Dimana pengaruhnya di Indonesia mulai merebak sekitar tahun 70 tahun 80 an, meski jauh-jauh waktu sudah teks-teks Amerika Latin sudah sampai juga sih di Indonesia seperti Oktavio Paz atau Pablo Neruda. Membicarakan Amerika Latin tentu kita akan dengan mudah untuk menoleh pada apa yang sering disebut Realisme magis. Realisme magis mengakui kevalidan realita, mengoreksi sekaligus memberikan isi pada ruang-ruang kosong di dalamnya. Ada Fantasi. Ada sesuatu yang kadang jauh dari jangkauan nalar namun mesti bersusah payah kita jelaskan apa dan bagaimananya.
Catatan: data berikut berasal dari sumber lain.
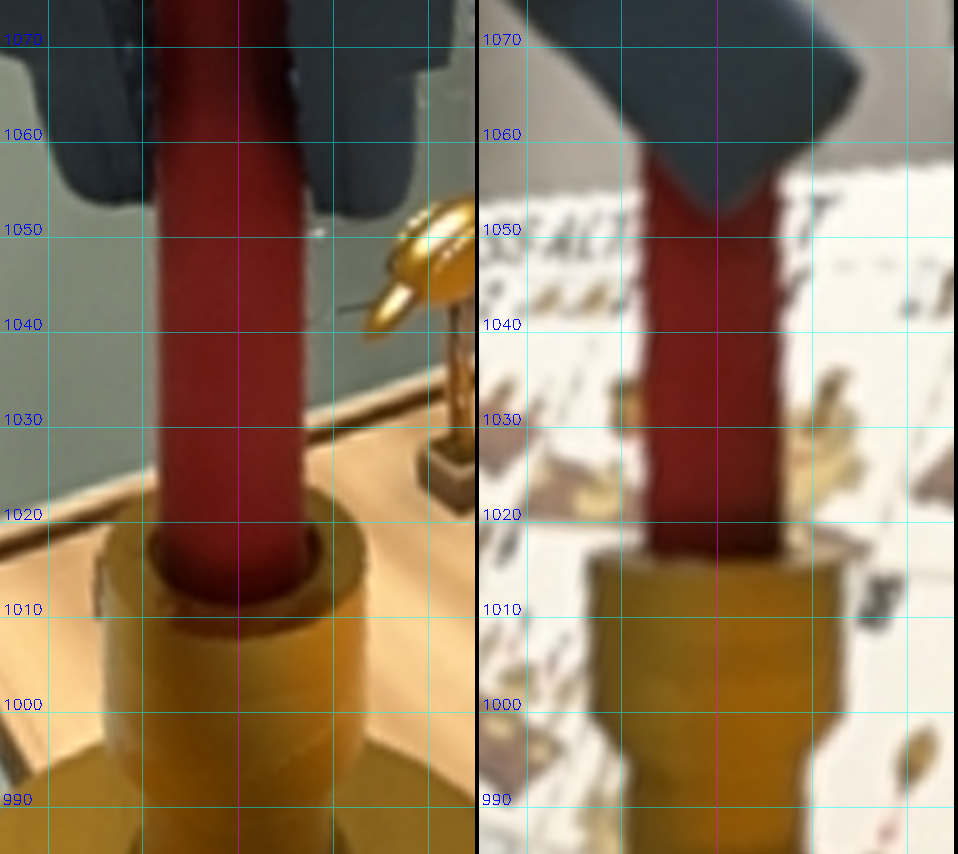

Apa yang kirannya menarik dari teks-teks dari realisme magis bagi pembaca di Indonesia,  terlebih banyak sekali penulis-penulis Indonesia yang baik sembunyi-sembunyi atau secara terang-terangan mengakui merasa berhutang kepada karya-karya penulis Amerika Latin, saya kira, itu lantaran secara historis, kultur maupun geografis Amerika latin tak jauh-jauh berbeda dengan kondisi Indonesia. Pernah dijajah. Iya. Masih kental dengan mitologis dan dongeng fantasi.iya. sama-sama memiliki tanah-tanah penuh rawa, pantai, dan musim hujan musim kemarau. Yang mugkin membedakan adalah, bahwa penulis-penulis dari Amerika Latin melampaui harapan-harapan kita. Membaca sastra Amerika Latin adalah membaca keseriusan maha karya dari para juru dongeng. Di Indonesia sendiri, saat ini, saya sedikit lega, lantaran kita punya Trio Klenik: AS Laksana--Triyanto Triwikromo--Eka Kurniawan.

Kita bisa melihat kelebihan dari penulis-penulis tersebut. Coba saja tengok AS kepiawaian AS laksana di dua bukunya Murjangkung dan Bidadari yang Mengembara. Dongeng-dongeng yang ia beberkan begitu serius, sembari kita masih bisa menikmati lekuk-lekuk bagaimana empu tersebut berkisah.  Triyanto bisa kita amati gerakan intertekstualnya yang kental di Surga Sungsang. Paduan antara yang mistis, dengan posmodern dibuat remah-remah dan digoreng sedemikian rupa.

Eka sendiri memang sudah lama, jika kita membaca cerita-cerita pendeknya yang termaktub di Kumpulan Budak Setan, atau penceritaan Cantik Itu Luka,juga  Gelak Sedih dan Cerita-cerita Lainnya, yang akrab dengan eksplorasi sesuatu yang acap abangan, jimat, dongeng-dongeng yang direkonstruksi ulang, supranatural. Kekerasan psikologis yang menimpa tokoh-tokohnya.

Ya, akhirnya,sembari meyakini, akan ada lagi lekas-lekas orang seperti mereka, hingga kita tak terlalu lama menunggu.


Semarang, November 2014.

Untuk Kelab Buku#5 Edisi membaca Lelaki Harimau.